Тристан обратил к нему бледную физиономию: между опухшими веками еле проглядывали покрасневшие глаза.
– Право, не знаю. Довольно поздно, как мне кажется.
– Довольно поздно! Я вернулся с опороса в четыре утра, а ты еще не явился! Где ты, собственно, был?
– Я был на балу содержателей лицензированных заведений. Отлично, между прочим, организованном.
– Еще бы! – Зигфрид гневно фыркнул. – Ты ничего не пропускаешь, а? Банкет метателей дротиков, пикник звонарей, вечер голубеводов и вот теперь – бал содержателей лицензированных заведений! Если где-то есть случай налакаться, уж ты его не упустишь!
Под огнем Тристан всегда проникался особым достоинством, и теперь он закутался в него, как в ветхий плащ.
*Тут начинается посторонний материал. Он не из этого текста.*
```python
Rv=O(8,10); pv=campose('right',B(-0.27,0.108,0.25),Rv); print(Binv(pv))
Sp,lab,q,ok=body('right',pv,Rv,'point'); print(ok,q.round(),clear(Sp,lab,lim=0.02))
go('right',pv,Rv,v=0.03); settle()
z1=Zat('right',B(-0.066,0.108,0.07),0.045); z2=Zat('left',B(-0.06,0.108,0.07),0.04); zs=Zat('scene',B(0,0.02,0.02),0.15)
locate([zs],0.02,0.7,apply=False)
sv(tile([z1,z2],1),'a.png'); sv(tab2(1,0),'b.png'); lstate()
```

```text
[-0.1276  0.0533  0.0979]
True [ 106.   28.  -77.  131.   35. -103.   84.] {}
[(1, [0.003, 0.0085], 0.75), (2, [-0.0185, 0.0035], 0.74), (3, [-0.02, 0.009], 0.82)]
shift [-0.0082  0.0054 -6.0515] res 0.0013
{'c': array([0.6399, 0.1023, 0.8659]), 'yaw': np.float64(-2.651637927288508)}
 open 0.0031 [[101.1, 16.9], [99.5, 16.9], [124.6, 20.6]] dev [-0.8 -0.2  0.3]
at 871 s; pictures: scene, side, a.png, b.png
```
– Дело в том, – сказал он, – что многие содержатели указанных заведений входят в число моих друзей.
Его брат побагровел.
– Охотно верю. Лучшего клиента, чем ты, у них, наверное, не было и никогда не будет.
Вместо ответа Тристан внимательно проверил анестезионный аппарат.
– И еще одно, – продолжал Зигфрид. – Я постоянно встречаю тебя с разными девицами. А ведь ты, предположительно, готовишься к экзамену.
– Ты преувеличиваешь! – Тристан оскорбленно посмотрел на него. – Не спорю, я иногда люблю женское общество – как и ты сам!
Тристан свято верил, что нападение – лучший вид обороны, а это был меткий удар: прекрасные поклонницы Зигфрида буквально осаждали Скелдейл-Хаус.
Но старший брат и глазом не моргнул.
– Причем тут я? – рявкнул он. – Я-то сдал все экзамены. Мы говорим о тебе. Ведь это тебя я видел позавчера вечером с новой официанткой из "Гуртовщиков"? Ты тут же юркнул за угол, но я знаю, что это был ты!
Тристан откашлялся.
– Очень возможно. Мы с Лидией друзья. Она очень милая девушка.
– Вполне допускаю. Но мы говорим не о ней, а о твоем поведении. Я требую, чтобы ты проводил вечера дома за учебниками. Хватит напиваться и бегать за юбками! Понятно?
– Более чем! – Тристан изящно наклонил голову и прикрутил клапан анестезионного аппарата.
Зигфрид, тяжело дыша, еще несколько секунд жег его взглядом. Такие нотации всегда выматывали его. Потом он быстро повернулся и ушел.
Едва дверь за ним закрылась, Тристан весь поник.
– Пригляди за аппаратом, Джим, – просипел он, пошел к раковине в углу, налил в мензурку холодной воды и выпил ее одним долгим глотком. Потом смочил кусок ваты и приложил его ко лбу.